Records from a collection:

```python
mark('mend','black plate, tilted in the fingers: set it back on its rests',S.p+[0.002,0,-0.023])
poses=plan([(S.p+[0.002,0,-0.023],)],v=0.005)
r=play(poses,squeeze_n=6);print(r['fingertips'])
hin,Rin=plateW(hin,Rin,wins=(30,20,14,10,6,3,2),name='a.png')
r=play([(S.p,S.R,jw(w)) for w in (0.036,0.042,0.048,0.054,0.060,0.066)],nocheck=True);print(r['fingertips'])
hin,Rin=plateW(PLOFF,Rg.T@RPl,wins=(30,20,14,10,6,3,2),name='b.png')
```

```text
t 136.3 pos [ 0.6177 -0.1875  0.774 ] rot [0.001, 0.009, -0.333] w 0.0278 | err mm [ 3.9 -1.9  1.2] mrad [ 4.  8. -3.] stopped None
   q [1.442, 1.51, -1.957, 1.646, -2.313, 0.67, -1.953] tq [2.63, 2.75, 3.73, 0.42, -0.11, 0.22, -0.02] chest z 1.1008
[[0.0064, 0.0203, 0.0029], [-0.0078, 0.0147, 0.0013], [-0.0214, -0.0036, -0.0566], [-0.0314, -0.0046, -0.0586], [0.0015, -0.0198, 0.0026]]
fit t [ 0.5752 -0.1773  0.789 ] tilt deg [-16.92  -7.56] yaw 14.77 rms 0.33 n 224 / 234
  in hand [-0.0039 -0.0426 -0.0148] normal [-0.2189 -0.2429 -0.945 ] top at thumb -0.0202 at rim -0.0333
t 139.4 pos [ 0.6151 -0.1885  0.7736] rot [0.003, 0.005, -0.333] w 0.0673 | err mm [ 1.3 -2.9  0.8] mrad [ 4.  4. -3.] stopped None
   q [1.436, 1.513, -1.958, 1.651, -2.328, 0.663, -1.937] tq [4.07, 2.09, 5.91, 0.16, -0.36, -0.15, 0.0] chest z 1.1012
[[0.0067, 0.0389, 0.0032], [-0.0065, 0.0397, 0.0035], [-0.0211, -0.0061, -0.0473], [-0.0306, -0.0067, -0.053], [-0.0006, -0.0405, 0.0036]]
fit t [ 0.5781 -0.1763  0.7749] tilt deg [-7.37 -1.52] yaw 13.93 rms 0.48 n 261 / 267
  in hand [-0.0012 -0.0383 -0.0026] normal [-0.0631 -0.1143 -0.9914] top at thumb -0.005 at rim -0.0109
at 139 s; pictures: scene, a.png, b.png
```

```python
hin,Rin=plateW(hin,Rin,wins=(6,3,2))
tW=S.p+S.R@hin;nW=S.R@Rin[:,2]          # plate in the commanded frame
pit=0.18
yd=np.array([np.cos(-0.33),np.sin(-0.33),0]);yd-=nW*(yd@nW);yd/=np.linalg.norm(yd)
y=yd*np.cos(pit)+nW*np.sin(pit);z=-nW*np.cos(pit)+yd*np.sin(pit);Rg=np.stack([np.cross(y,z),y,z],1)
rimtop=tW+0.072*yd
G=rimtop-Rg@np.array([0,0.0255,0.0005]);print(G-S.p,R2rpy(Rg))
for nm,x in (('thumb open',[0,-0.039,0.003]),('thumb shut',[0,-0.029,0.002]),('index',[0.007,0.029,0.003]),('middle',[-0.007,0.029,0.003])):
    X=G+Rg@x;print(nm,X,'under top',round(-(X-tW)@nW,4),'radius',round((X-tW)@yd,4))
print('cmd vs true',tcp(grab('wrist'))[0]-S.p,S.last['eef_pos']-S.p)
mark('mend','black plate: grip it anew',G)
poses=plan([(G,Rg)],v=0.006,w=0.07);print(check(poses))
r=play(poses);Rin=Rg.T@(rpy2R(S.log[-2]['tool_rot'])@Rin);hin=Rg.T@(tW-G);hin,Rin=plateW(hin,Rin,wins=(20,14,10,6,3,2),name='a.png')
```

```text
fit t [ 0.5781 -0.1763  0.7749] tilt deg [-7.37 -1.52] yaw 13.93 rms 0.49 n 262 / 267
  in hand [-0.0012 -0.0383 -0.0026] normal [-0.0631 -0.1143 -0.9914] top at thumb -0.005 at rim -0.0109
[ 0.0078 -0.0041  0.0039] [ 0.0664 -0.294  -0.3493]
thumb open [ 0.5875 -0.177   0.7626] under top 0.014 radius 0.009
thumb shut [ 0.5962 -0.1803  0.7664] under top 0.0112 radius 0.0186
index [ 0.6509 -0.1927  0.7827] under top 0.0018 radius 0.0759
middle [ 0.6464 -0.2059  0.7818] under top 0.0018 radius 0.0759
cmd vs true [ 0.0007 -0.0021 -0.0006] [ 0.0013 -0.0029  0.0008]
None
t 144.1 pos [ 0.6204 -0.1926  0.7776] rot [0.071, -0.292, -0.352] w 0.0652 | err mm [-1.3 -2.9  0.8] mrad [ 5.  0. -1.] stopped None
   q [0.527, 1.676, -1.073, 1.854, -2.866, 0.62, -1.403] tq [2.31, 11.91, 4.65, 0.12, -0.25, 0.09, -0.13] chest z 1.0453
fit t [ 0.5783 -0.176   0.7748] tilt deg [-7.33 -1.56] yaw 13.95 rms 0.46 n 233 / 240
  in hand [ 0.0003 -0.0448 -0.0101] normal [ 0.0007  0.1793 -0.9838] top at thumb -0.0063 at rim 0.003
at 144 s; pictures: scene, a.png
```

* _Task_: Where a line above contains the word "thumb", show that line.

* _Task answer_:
  in hand [-0.0039 -0.0426 -0.0148] normal [-0.2189 -0.2429 -0.945 ] top at thumb -0.0202 at rim -0.0333
  in hand [-0.0012 -0.0383 -0.0026] normal [-0.0631 -0.1143 -0.9914] top at thumb -0.005 at rim -0.0109
for nm,x in (('thumb open',[0,-0.039,0.003]),('thumb shut',[0,-0.029,0.002]),('index',[0.007,0.029,0.003]),('middle',[-0.007,0.029,0.003])):
  in hand [-0.0012 -0.0383 -0.0026] normal [-0.0631 -0.1143 -0.9914] top at thumb -0.005 at rim -0.0109
thumb open [ 0.5875 -0.177   0.7626] under top 0.014 radius 0.009
thumb shut [ 0.5962 -0.1803  0.7664] under top 0.0112 radius 0.0186
  in hand [ 0.0003 -0.0448 -0.0101] normal [ 0.0007  0.1793 -0.9838] top at thumb -0.0063 at rim 0.003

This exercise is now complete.